Somewhere in the melee, Guy Thomas appeared and was very kind to her. She told him everything she had observed. She said that they hadn’t worn gloves while handling the art, and he assured her they would get fingerprints from the frames, and the police uncrated everything they’d packed while the forensics team went to work.

The DGSE marksman assigned to her had saved her life. But there were still three of the kidnappers at large, one of them possibly badly injured.

“We’ll find them. We want to know if they’re the same men who kidnapped your husband and son,” he said, and she nodded. Guy had already advised Robert Richmond about what had happened. The British police and MI6 would be looking for them and for any information they could get from their informants all the way to Moscow.

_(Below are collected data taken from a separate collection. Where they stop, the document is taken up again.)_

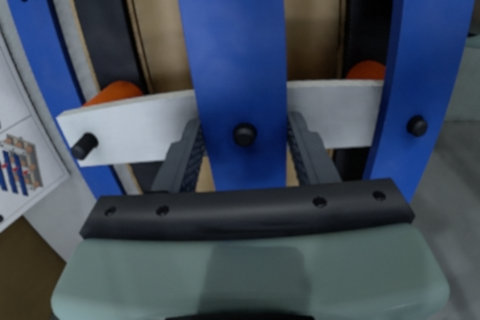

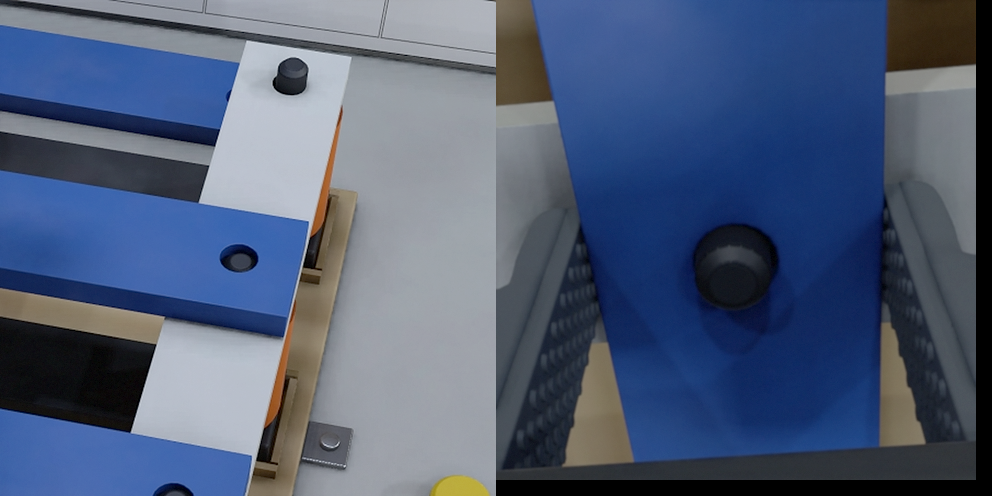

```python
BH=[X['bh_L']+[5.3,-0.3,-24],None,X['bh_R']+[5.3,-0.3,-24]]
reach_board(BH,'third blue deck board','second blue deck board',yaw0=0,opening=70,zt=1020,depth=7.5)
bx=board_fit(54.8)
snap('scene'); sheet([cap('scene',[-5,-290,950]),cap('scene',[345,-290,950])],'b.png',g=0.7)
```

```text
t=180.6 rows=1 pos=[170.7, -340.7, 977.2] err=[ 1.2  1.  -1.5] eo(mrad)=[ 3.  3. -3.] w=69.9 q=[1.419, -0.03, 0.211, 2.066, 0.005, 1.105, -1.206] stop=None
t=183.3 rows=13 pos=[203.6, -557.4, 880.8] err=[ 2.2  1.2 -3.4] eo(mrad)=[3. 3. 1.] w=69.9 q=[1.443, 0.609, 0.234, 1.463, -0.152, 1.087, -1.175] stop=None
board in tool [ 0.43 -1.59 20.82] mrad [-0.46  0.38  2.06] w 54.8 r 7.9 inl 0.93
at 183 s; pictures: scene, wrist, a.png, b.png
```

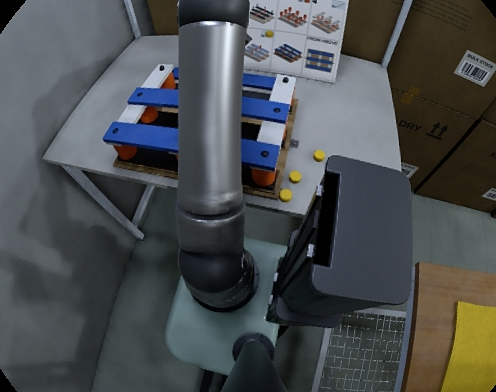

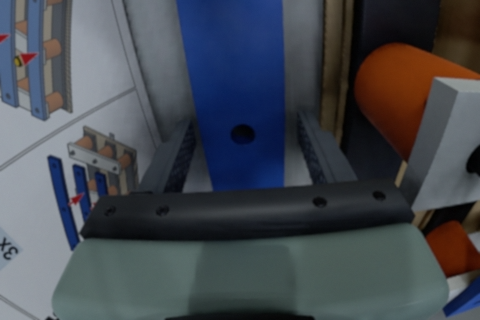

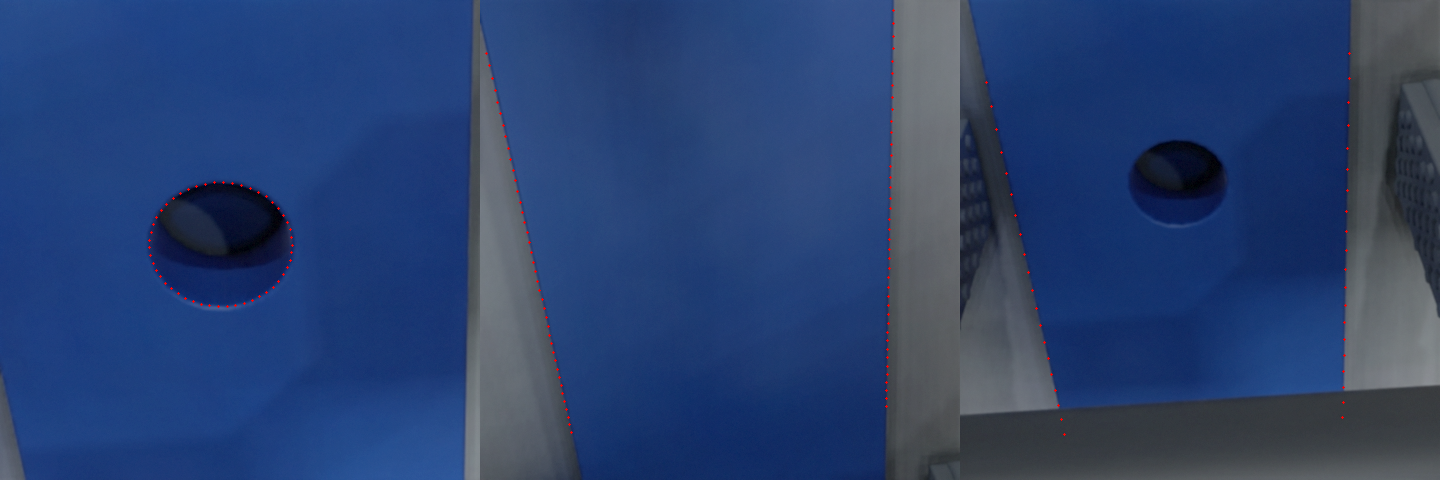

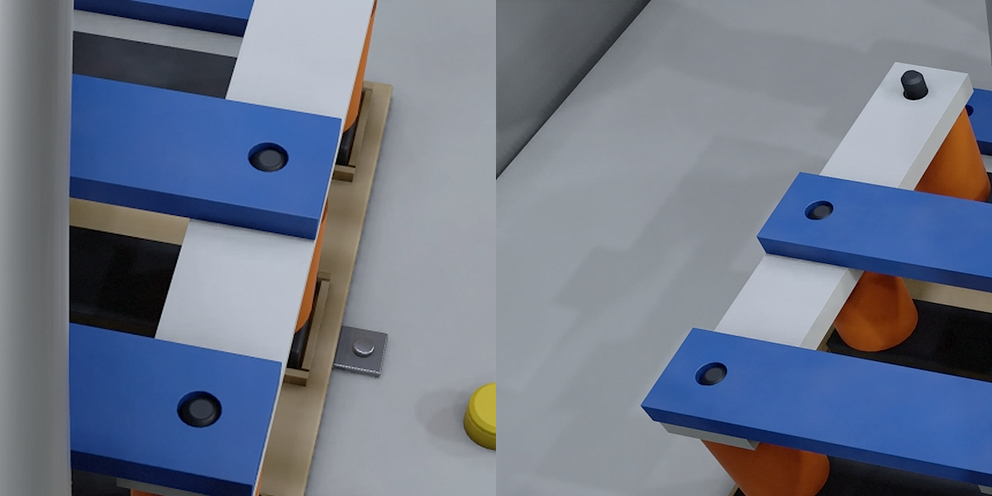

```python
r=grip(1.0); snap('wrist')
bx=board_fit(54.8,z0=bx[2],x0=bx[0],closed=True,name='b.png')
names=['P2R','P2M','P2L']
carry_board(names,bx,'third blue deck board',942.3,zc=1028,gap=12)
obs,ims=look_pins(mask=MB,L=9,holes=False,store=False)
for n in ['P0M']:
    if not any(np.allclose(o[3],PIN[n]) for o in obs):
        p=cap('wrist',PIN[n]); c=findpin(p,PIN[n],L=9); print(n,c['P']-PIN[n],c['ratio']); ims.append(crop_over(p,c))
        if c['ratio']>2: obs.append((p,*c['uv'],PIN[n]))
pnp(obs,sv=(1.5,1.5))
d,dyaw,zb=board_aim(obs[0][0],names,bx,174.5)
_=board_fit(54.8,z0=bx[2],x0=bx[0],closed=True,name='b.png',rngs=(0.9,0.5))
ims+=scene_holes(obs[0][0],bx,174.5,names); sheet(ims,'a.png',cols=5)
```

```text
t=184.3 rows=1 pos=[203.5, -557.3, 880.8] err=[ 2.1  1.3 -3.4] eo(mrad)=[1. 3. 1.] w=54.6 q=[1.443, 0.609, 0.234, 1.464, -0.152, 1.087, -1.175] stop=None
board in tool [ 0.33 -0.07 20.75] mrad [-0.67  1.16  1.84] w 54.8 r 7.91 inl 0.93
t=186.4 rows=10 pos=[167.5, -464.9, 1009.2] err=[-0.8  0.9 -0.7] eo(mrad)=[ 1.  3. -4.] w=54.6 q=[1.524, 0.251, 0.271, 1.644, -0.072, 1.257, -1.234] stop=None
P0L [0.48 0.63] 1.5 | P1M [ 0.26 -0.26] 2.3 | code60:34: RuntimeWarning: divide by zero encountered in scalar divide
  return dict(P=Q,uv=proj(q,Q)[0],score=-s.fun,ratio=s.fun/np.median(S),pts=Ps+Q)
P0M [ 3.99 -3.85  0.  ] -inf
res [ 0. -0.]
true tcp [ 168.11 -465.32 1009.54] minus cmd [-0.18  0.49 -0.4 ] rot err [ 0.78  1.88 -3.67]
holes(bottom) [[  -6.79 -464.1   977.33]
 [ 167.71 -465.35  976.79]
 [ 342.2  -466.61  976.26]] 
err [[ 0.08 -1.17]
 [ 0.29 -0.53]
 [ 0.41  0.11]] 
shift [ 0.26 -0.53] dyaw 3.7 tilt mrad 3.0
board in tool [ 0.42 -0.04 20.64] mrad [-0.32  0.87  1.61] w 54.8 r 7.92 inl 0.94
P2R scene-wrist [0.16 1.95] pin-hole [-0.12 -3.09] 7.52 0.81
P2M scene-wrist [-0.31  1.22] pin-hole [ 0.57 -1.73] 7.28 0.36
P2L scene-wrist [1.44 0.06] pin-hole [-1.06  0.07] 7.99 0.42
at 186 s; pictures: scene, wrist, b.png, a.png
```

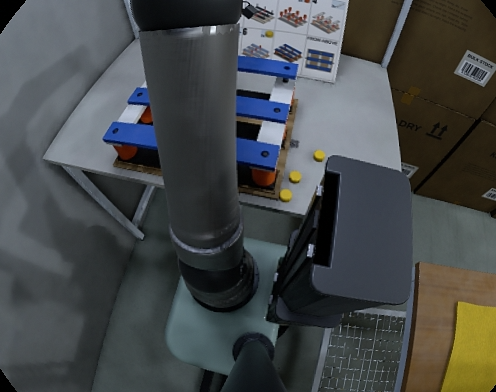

Guy told her she could go home, and they would be in touch with her. He was going to provide four agents to protect her, until the remaining three kidnappers were caught, however long that took. As her own men drove her away, Guy called Mike Andrews in New York. It was three o’clock in Paris by then, nine a.m. in New York, and Mike had just gotten to his office and had his hands full with his own serious cases at the moment. The natives were restless these days, particularly in the drug world. They were waiting for a shipment to hit New York, via Bolivia, and Mike was determined to stop the activities of a particularly bad gang of Colombians he’d been trying to catch for two years.